Hukum Islam, Perkawinan, Pendewasaan Usia.

Abstract

Abstract: Implementation of maturity age of marriage in BAPEMAS (Social Service Institution) and KB (Family Planning) in Surabaya is done by delaying the age of marriage from the provision of the marriage Law No. 1 of 1974 and Islamic Law Compilation (KHI) which has allowed the implementation of marriage at 16 years for woman and 19 years for man to 20 years for woman and 25 years for man. The reasons for the need to postpone or maturity age of marriage is that each pair has had a good maturity of the physical, psychological, social and economic readiness before entering marriage that aims for the creation of marital stability so that the failure of a marriage can be avoided.
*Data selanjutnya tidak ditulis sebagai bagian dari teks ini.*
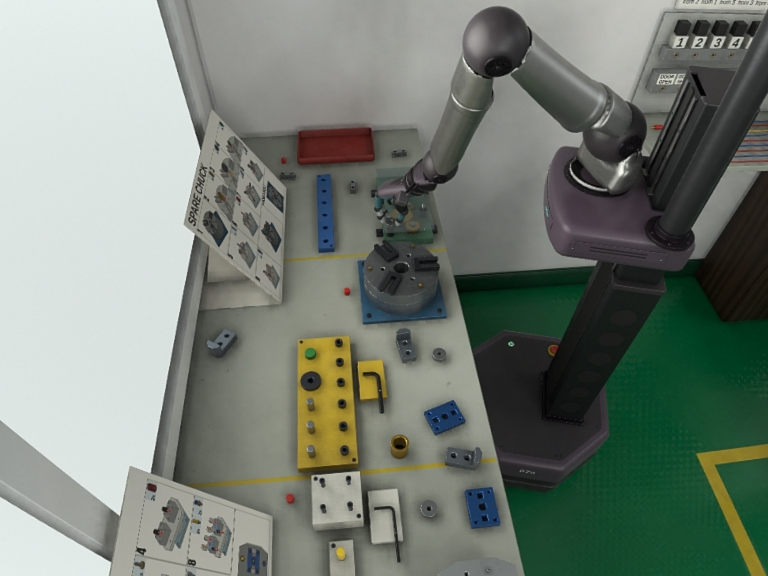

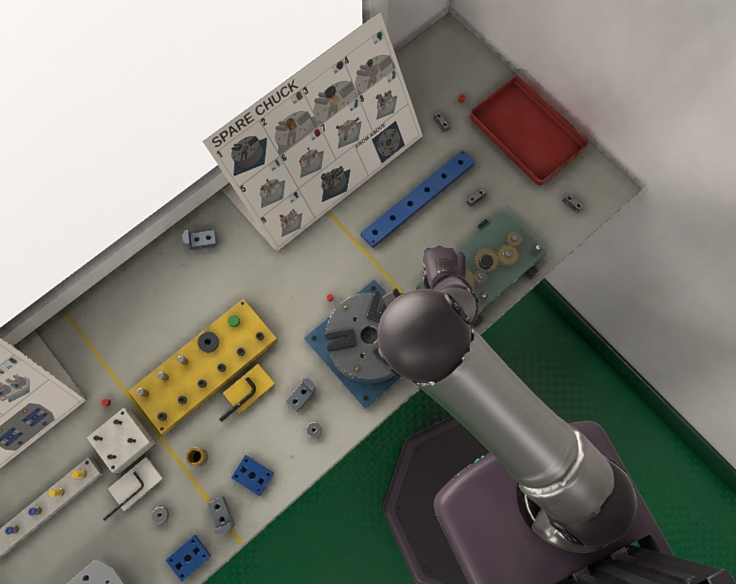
Although the UUP No. 1 of 1974 and KHI have set the term of age that are allowed to perform marriage, but the view of the implication that may result from marriage conducted under the age of 20 years, so that the mature age of marriage is necessary to realize the happy and prosperous family. Muslim jurists specify a limit age of maturity is a legal benchmark with certain signs of puberty in male and female. However, in order to form a sakinah, mawaddah, and rahmah family, the provision of a limit age for the reason of maslahah as well as preventive measure from all sorts of negative effect of marriage which is also the interpretation of sadd al-dzari’ah.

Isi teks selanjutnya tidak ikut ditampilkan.